形態や機能を温存し、体への負担も少ない患者にやさしい治療
放射線を利用したいがん
統合診療部長の
西尾正道さん
耐用線量と分割照射
放射線でがん病巣をたたくには、放射線をたくさんかければかけるほどがん細胞が死滅しやすい。だから治療効果を上げるには、放射線をたくさんかけることだ。しかし、たくさんかけすぎるとがん細胞ばかりか、正常組織もダメージを受け、障害が出てくる。ここが放射線治療の難しいところである。
そこで、正常組織や臓器で障害が出ない範囲の、ぎりぎり多量の線量をかけるという発想が生まれた。「耐用線量」である。いろいろ研究が積み重ねられ、この耐用線量の値が明らかになった。組織、臓器によって放射線の感受性が異なり、耐用線量も異なっている。
しかも、この耐用線量の値は固定されたものではない。かける線量を分割すると耐用線量が変わることがわかった。たとえば7×5センチ範囲の皮膚では、1回2000ラド(20グレイ)かけると皮膚がジクジクしたやけどの状態になる。しかし、これを25回(5週間)に分割してかけると、同じ状態になるのに6000ラド(60グレイ)までかけられるのだ。
分割するとなぜ多くかけられるかというと、放射線をかけるとがん細胞も正常細胞もダメージを受けることは変わりないが、がん細胞よりも正常細胞のほうが回復力があるからだ。そこで、1度放射線をかけ、正常組織が回復するのを待ってまたかけるというようにすれば、障害を少なくしてたくさんかけられるというわけだ。
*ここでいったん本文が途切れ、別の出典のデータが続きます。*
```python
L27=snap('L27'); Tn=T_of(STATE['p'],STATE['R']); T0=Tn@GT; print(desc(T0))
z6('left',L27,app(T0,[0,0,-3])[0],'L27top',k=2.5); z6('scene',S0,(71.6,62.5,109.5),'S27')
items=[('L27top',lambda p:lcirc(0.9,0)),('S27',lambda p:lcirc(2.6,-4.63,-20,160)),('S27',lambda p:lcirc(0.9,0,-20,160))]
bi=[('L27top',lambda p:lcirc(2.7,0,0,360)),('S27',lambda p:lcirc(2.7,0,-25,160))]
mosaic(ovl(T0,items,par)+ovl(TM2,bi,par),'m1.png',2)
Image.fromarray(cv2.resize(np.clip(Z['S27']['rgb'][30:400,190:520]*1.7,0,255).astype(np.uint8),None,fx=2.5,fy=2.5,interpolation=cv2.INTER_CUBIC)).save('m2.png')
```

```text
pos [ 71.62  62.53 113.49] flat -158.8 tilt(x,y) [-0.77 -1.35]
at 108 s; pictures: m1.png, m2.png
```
こうして現在のような放射線の分割照射の方法が確立したのである。
副作用を減少したピンポイント照射
では、分割はすればするほどいいかというと、そうでもない。30回(6週間)ぐらいを過ぎると、今度は正常組織の間質で線維化が起こり硬くなる。そのため血流が悪くなって細胞にとって住居のような間質は低酸素の状態になり、逆に放射線が効かなくなってくる。だから長期間になりすぎてもダメなのである。放射線の研究が積み重ねられその経験から、1回2グレイずつぐらいの分割照射がいちばん障害が少なく、いちばん効果的であることがわかり、今日に至っている。
このあたりの線量は非常に微妙で、たとえば子宮がんの全骨盤照射といって、骨盤全体に放射線をかける治療の場合、1日2グレイずつの照射では問題がないが、これを1割上げて2.2グレイずつの照射にするとほとんど全員に下痢が起こる、という具合だ。
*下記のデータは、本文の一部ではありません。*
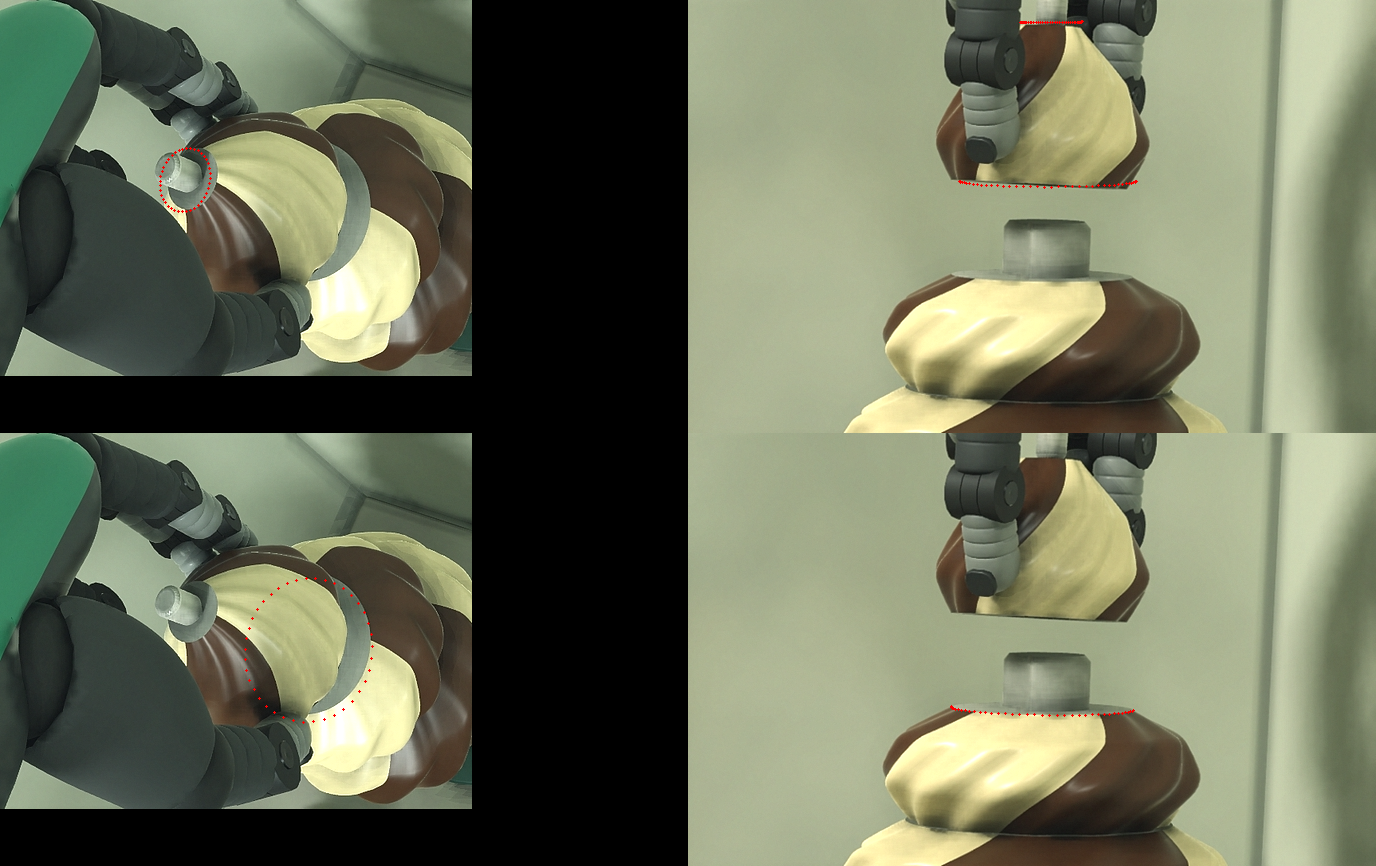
耐用線量に影響を与えるもう1つは、照射範囲(体積)である。範囲が大きくなればかけられる線量は少なくなる。たとえば先ほどの皮膚7×5センチから12×10センチに増えれば、20グレイかけられたものが15グレイしかかけられなくなる。つまり、照射範囲は小さくなればなるほど放射線はたくさんかけられ、治療効果は上がるというわけだ。正常組織への照射はできるだけ避け、がん病巣だけをねらい打ちするピンポイント照射は、ここから生まれ、これがガンマナイフやリニアック(直線加速器)による3次元照射、粒子線治療(陽子線治療と炭素イオン線治療)などの出現となり、今日の放射線治療の大きな流れになっている。このように放射線治療技術は、一般的に抱かれているイメージとは違って、大きく進歩し、障害を少なくして治療効果を上げる、患者にやさしい治療となっているのだ。